No! replied CLEANTHES, No! These arbitrary suppositions can never be admitted, contrary to matter of fact, visible and uncontroverted. Whence can any cause be known but from its known effects? Whence can any hypothesis be proved but from the apparent phenomena? To establish one hypothesis upon another, is building entirely in the air; and the utmost we ever attain, by these conjectures and fictions, is to ascertain the bare possibility of our opinion; but never can we, upon such terms, establish its reality.

The only method of supporting Divine benevolence, and it is what I willingly embrace, is to deny absolutely the misery and wickedness of man. Your representations are exaggerated; your melancholy views mostly fictitious; your inferences contrary to fact and experience. Health is more common than sickness; pleasure than pain; happiness than misery. And for one vexation which we meet with, we attain, upon computation, a hundred enjoyments.

Admitting your position, replied PHILO, which yet is extremely doubtful, you must at the same time allow, that if pain be less frequent than pleasure, it is infinitely more violent and durable. One hour of it is often able to outweigh a day, a week, a month of our common insipid enjoyments; and how many days, weeks, and months, are passed by several in the most acute torments?
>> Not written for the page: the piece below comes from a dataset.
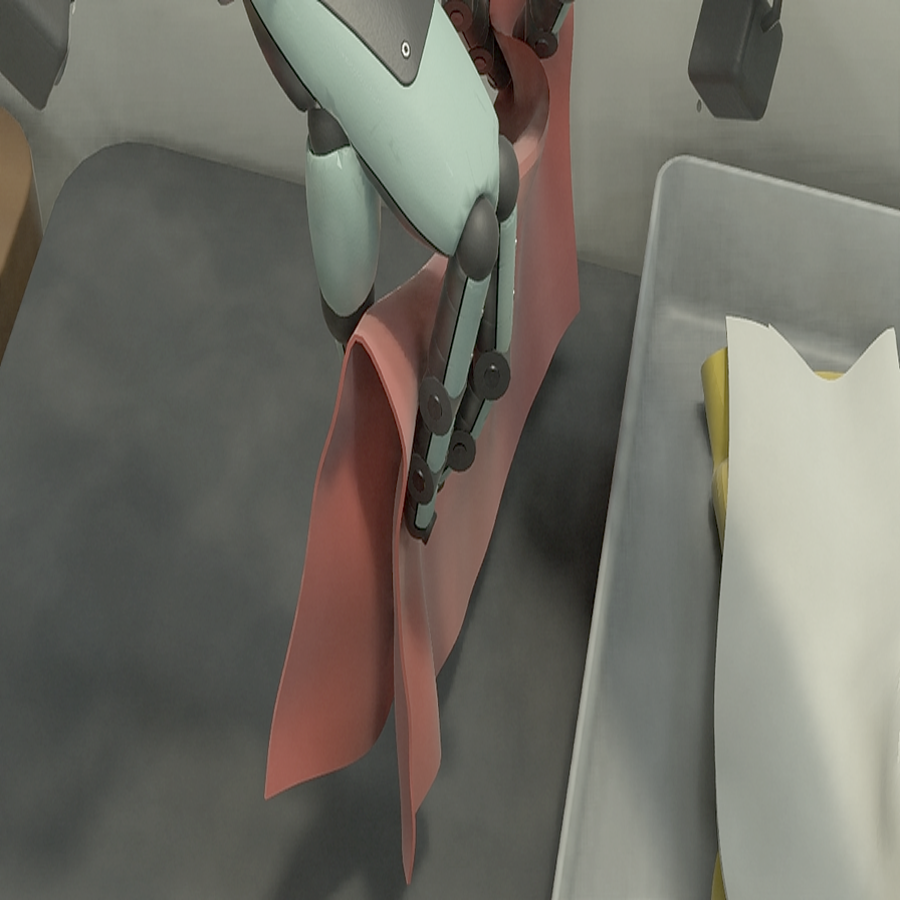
Pleasure, scarcely in one instance, is ever able to reach ecstasy and rapture; and in no one instance can it continue for any time at its highest pitch and altitude. The spirits evaporate, the nerves relax, the fabric is disordered, and the enjoyment quickly degenerates into fatigue and uneasiness. But pain often, good God, how often! rises to torture and agony; and the longer it continues, it becomes still more genuine agony and torture. Patience is exhausted, courage languishes, melancholy seizes us, and nothing terminates our misery but the removal of its cause, or another event, which is the sole cure of all evil, but which, from our natural folly, we regard with still greater horror and consternation.